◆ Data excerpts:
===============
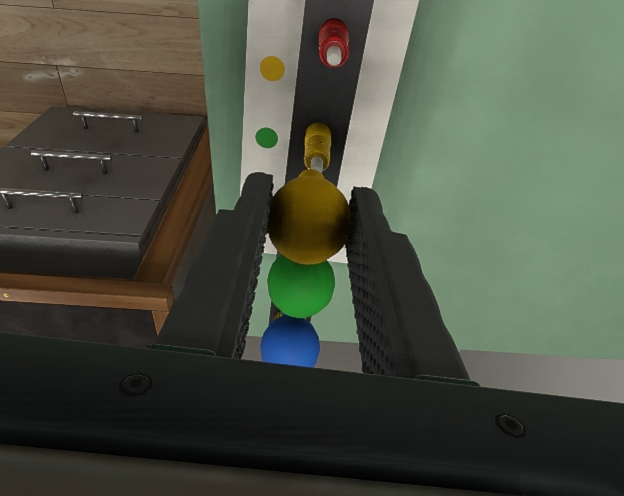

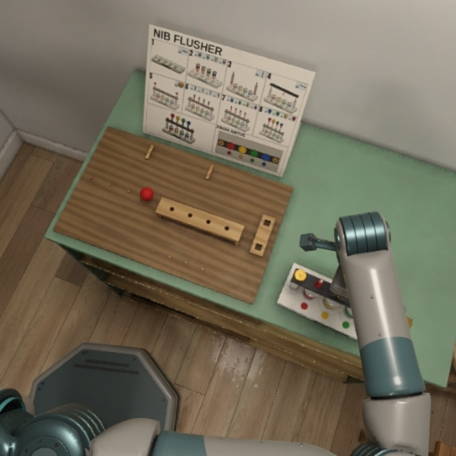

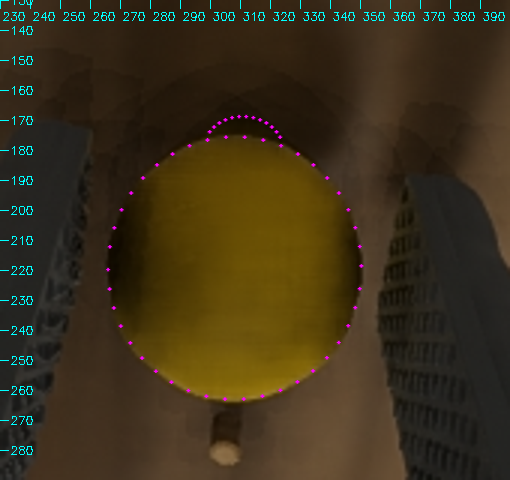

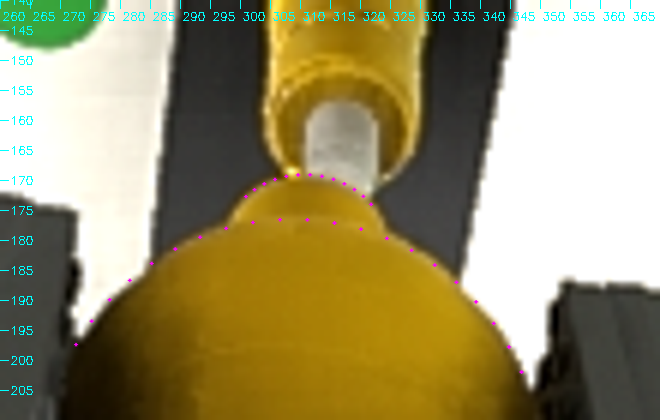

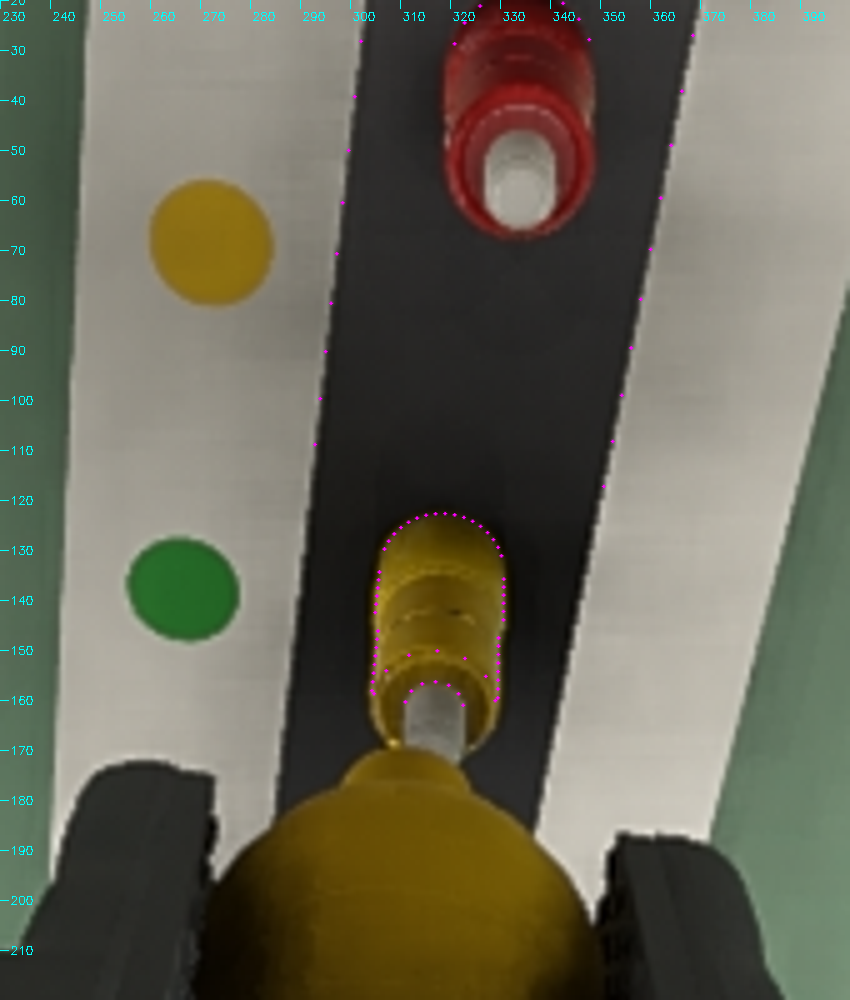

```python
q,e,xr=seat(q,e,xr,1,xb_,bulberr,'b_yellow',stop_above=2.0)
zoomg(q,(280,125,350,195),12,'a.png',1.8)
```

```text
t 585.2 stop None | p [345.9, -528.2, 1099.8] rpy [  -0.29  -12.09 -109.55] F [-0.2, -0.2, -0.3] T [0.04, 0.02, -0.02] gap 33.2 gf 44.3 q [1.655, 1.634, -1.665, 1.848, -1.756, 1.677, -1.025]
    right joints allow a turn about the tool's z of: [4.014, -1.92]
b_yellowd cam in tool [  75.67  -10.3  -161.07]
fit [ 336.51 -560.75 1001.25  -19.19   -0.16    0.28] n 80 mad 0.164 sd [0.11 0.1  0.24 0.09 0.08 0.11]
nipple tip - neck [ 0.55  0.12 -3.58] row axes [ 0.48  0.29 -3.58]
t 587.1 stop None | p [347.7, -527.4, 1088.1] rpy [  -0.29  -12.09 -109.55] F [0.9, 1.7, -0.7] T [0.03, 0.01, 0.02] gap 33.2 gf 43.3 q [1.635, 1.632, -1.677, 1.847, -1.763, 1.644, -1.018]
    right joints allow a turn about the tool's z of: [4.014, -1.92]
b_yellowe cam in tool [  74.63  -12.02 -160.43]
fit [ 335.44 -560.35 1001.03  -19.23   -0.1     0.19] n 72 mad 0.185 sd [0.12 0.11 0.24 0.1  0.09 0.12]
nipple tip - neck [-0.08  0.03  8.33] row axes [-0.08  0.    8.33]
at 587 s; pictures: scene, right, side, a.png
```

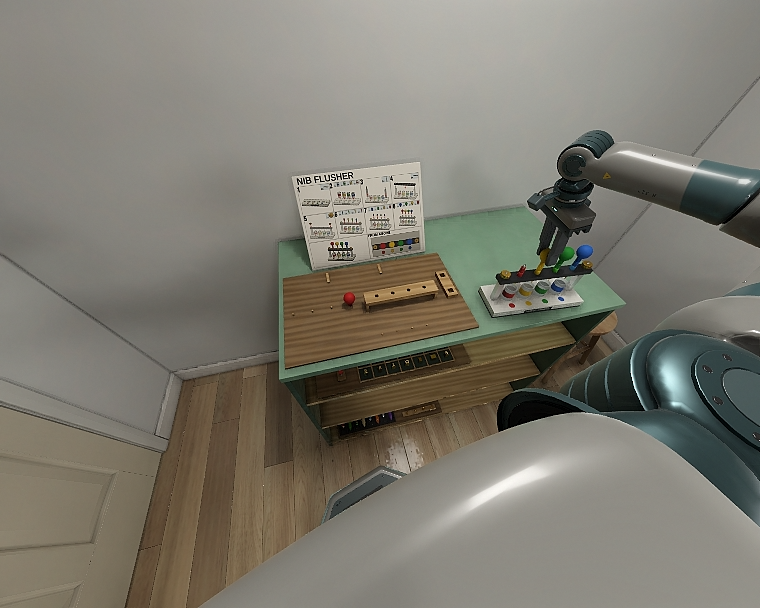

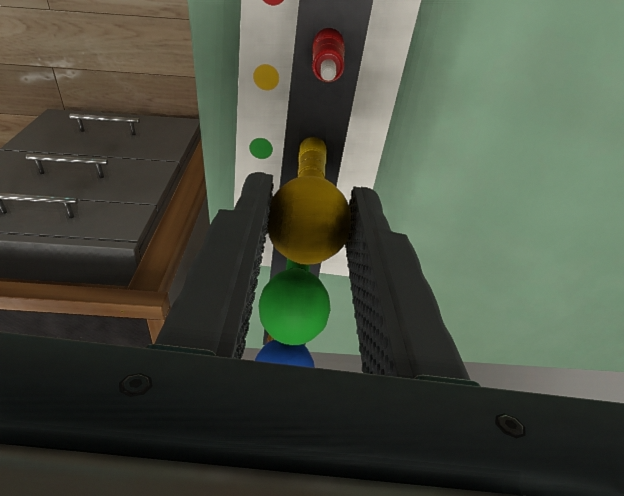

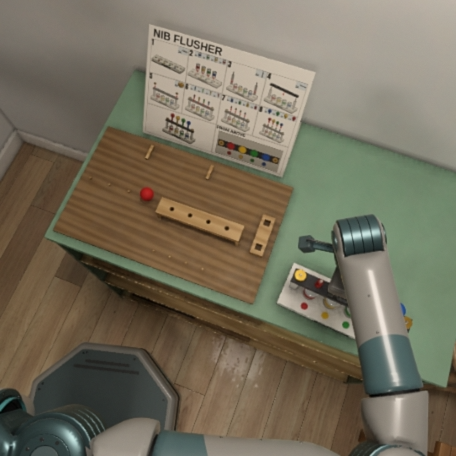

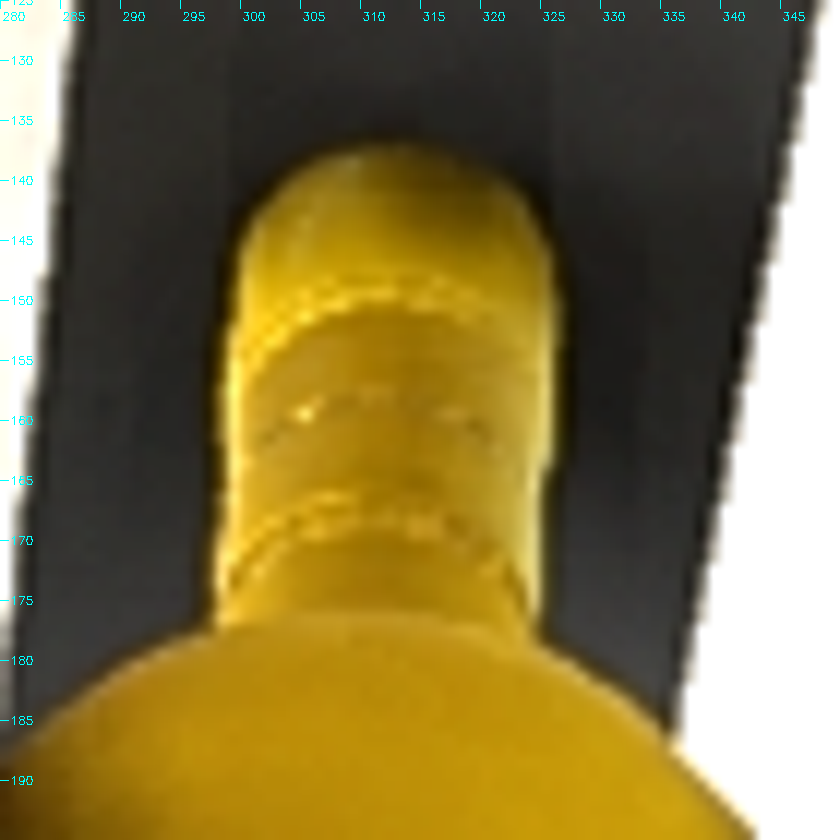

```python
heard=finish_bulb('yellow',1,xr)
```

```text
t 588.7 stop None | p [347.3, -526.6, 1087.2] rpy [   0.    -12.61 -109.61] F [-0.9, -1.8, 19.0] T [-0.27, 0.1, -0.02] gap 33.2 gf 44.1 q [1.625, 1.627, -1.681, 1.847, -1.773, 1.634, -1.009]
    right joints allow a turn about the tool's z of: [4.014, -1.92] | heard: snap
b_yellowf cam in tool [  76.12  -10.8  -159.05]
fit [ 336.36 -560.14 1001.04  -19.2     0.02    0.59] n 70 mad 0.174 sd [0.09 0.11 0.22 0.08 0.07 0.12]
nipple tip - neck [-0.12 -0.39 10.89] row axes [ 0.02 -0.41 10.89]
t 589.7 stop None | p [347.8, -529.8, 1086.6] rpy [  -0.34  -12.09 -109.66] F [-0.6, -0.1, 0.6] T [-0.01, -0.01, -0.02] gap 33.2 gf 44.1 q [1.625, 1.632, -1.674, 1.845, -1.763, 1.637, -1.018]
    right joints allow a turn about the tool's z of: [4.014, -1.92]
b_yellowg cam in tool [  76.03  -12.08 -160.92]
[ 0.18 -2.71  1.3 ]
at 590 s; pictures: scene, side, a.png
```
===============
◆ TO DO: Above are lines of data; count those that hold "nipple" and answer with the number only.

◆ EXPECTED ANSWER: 3